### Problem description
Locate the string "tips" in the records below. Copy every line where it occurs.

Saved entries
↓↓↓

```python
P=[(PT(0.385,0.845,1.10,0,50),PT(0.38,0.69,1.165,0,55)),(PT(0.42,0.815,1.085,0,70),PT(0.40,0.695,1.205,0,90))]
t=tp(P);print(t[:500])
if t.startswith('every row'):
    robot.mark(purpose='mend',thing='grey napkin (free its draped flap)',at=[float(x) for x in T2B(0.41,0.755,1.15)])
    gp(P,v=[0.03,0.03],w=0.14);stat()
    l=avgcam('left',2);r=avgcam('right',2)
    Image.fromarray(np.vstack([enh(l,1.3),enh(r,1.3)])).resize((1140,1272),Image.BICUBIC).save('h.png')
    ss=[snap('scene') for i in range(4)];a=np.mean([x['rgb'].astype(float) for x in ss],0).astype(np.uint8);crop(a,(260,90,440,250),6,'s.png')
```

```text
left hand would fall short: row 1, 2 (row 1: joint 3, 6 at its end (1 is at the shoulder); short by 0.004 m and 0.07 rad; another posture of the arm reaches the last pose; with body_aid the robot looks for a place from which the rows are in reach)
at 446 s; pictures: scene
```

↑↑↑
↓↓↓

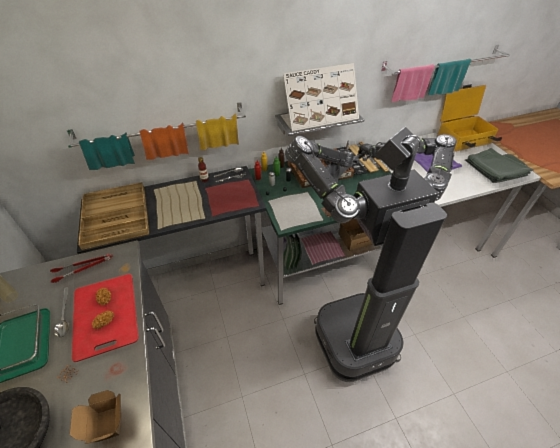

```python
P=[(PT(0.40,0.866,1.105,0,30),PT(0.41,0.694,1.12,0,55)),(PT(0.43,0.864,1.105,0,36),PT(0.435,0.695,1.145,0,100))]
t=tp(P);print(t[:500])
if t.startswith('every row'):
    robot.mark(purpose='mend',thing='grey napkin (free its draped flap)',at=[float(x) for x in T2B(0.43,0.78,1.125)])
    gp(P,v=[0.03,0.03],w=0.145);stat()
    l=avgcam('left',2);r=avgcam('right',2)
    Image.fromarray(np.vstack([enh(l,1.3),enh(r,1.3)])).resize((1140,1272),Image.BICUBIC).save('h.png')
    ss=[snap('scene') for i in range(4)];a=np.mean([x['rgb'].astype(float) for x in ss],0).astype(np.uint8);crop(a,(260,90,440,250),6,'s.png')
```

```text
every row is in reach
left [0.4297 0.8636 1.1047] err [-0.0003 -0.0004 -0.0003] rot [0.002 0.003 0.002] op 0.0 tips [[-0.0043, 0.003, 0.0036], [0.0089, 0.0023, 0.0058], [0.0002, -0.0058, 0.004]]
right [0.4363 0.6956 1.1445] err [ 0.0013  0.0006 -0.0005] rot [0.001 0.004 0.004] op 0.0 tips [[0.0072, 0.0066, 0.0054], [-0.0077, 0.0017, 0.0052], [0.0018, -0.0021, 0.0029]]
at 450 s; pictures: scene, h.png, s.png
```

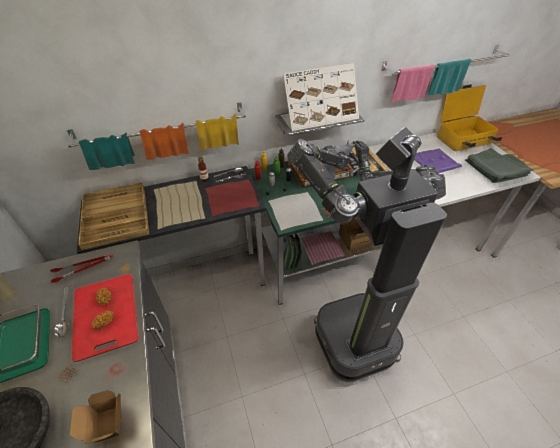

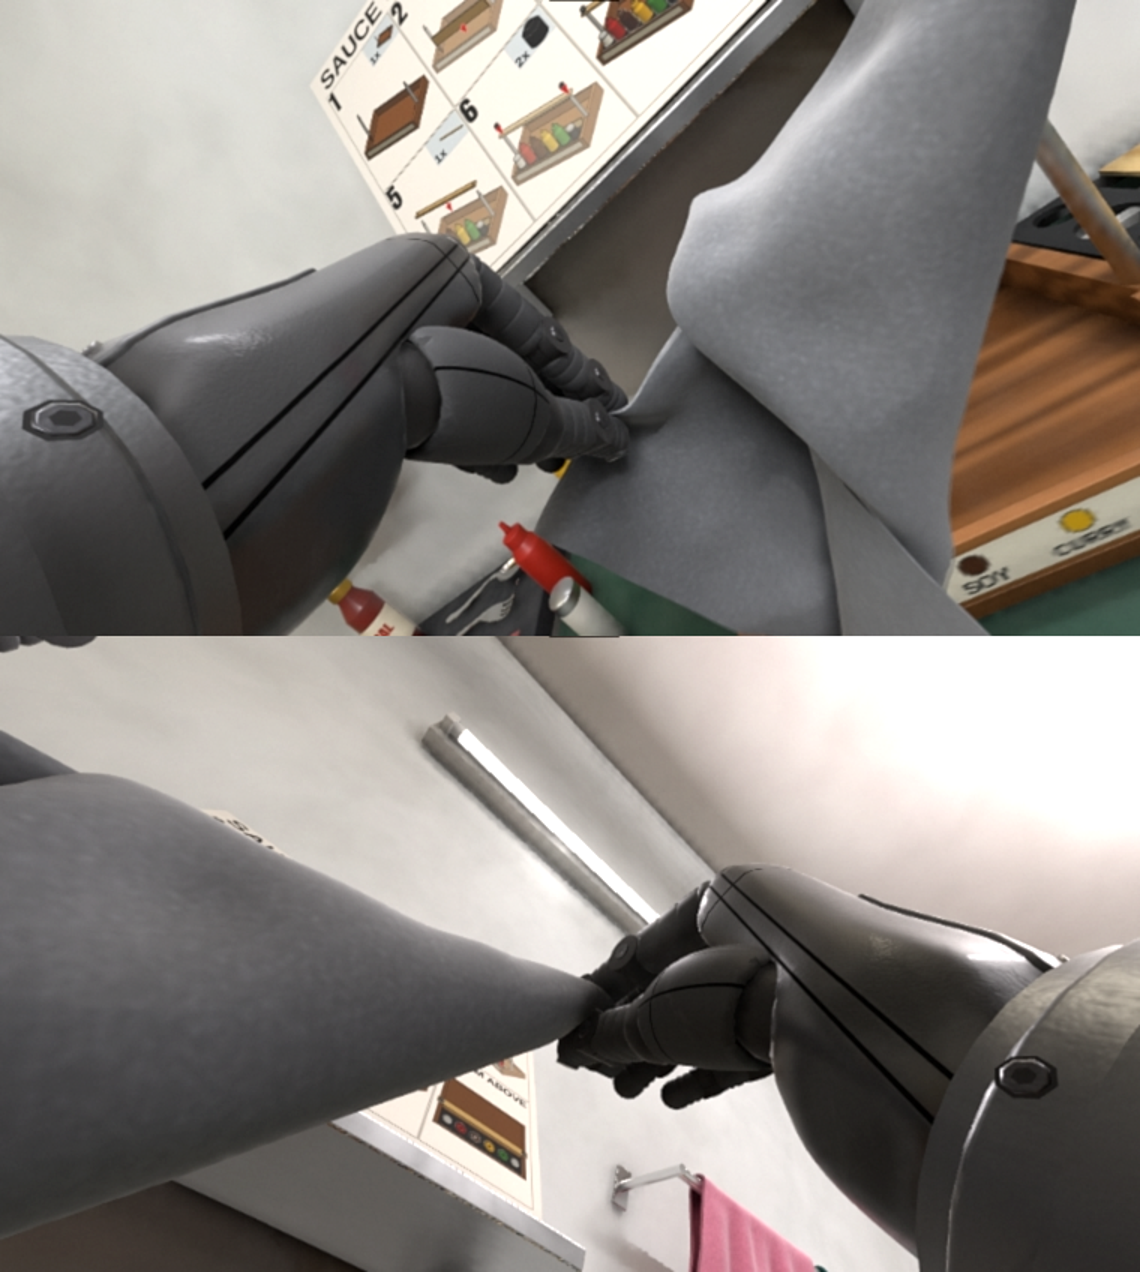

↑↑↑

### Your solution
left [0.4297 0.8636 1.1047] err [-0.0003 -0.0004 -0.0003] rot [0.002 0.003 0.002] op 0.0 tips [[-0.0043, 0.003, 0.0036], [0.0089, 0.0023, 0.0058], [0.0002, -0.0058, 0.004]]
right [0.4363 0.6956 1.1445] err [ 0.0013  0.0006 -0.0005] rot [0.001 0.004 0.004] op 0.0 tips [[0.0072, 0.0066, 0.0054], [-0.0077, 0.0017, 0.0052], [0.0018, -0.0021, 0.0029]]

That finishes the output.